The application for judicial review had been mounted only against the Parole Board on the basis (among others) that his detention was incompatible with Article 5 of the ECHR. After he had been released by the Court of Appeal, it was put on the basis that article 5(1) can be breached even if a lawful sentence of imprisonment for public protection is in place; even more so is detention arbitrary if the sentence was, as Mr Rule puts it, “unlawful”. It was therefore submitted that it must be arguable that there is arbitrary detention or a breach of article 5(1) if the indeterminate sentence which was in place turns out to be unlawful. Miss Andrews Q.C. observed ([2013] EWHC 1464 (Admin) at para. 8) that the proper defendant to such a claim was the Secretary of State and that the Parole Board could bear no liability for it. She also dismissed the other grounds of complaint (in respect of which leave to appeal to this court was refused).
On 14th February 2014, Underhill LJ refused permission on the papers, finding on the merits (at para. 1):
“This [Article 5] ground is based on an elementary misconception. Even if it were appropriate for a claim on this basis to be brought against the Board, the fact that the IPP was quashed on appeal does not mean that it was unlawful in any relevant sense. An excessive sentence is still a lawful sentence...”
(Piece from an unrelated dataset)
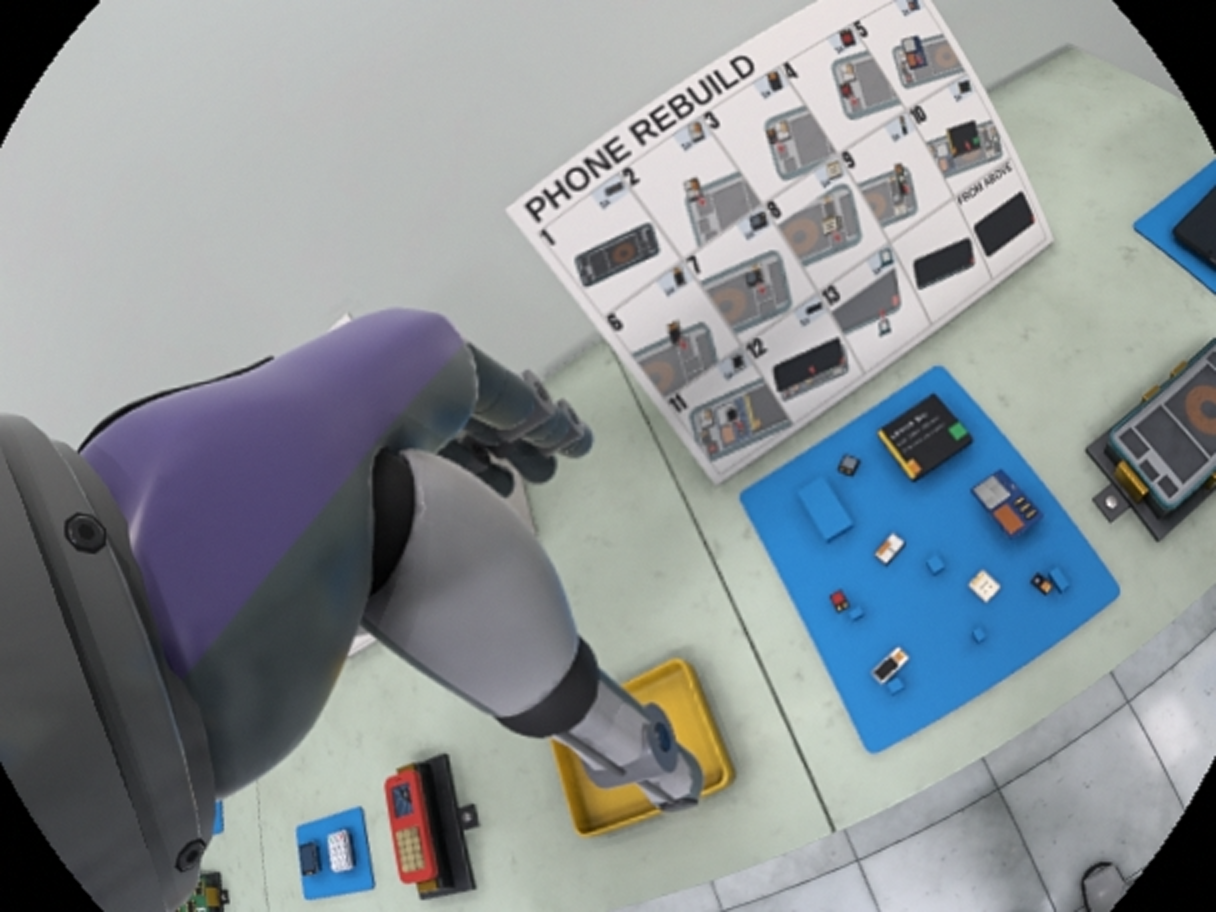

Underhill LJ also agreed with the Deputy Judge as to the proper defendant, finding that an unlawful detention claim can only be directed against the Secretary of State. The Board’s function was to determine whether to release by reference to the criteria set out in s.28(6) of the Crime (Sentences) Act 1977 (‘the 1977 Act’). It therefore could only be a defendant where there is a discrete challenge to such a decision. Although this claim was pleaded as such a challenge, it was in fact concerned with unlawful detention.
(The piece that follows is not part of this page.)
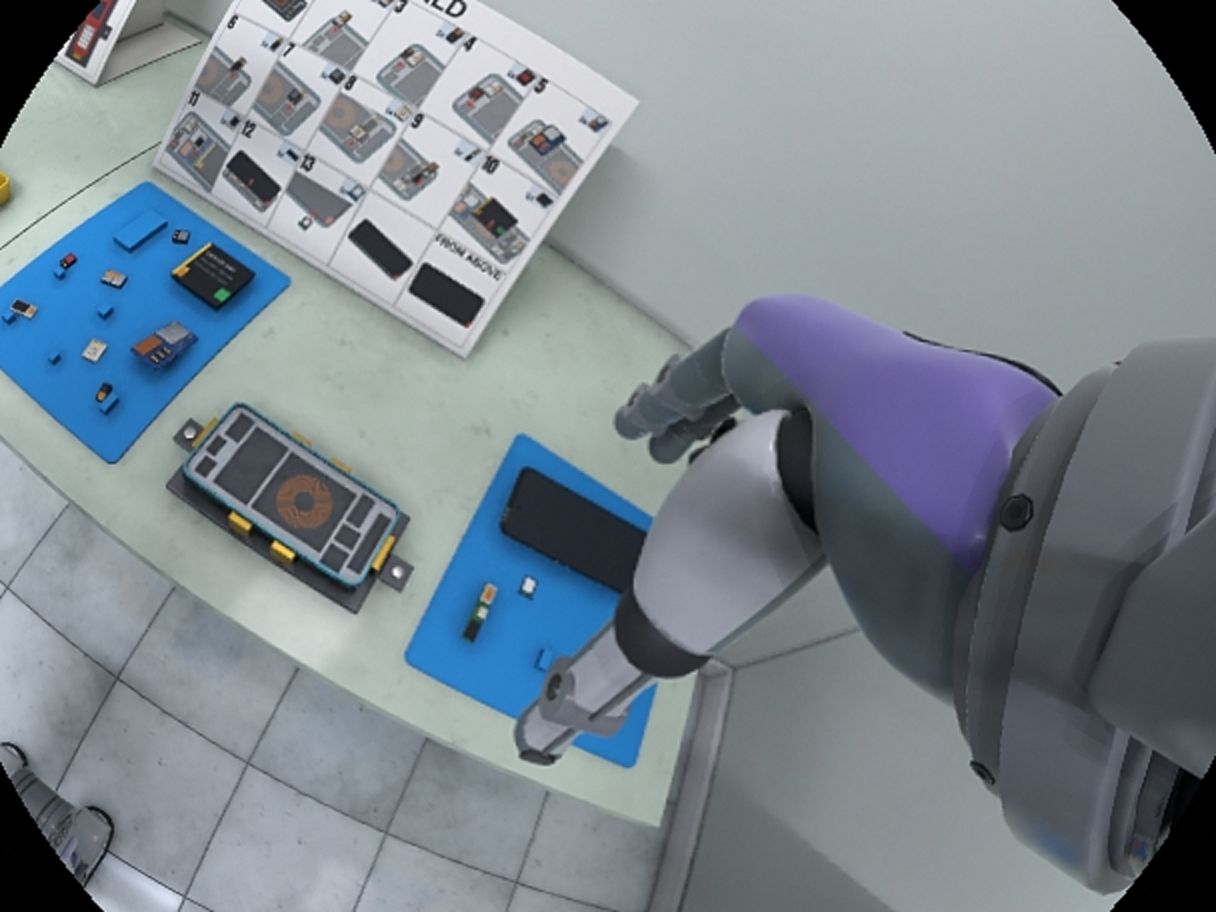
On the renewed application, the Parole Board remained the sole respondent. As I have identified, permission was granted by the full Court only on the ground advanced by Mr Rule that the detention of the appellant was unlawful ab initio because the criteria for the term of imprisonment for public protection were not met. He relied on James and ors v United Kingdom [2013] 56 EHRR 12, to the effect (at paras 191ff) that Article 5(1) requires both compliance with domestic law and that any deprivation of liberty be in keeping with protection from arbitrariness. He went on that, in order for detention not to be arbitrary, it was critical that the indeterminate sentence be imposed because the prisoner was considered by operation of the relevant statutory assumption to pose a risk to the public.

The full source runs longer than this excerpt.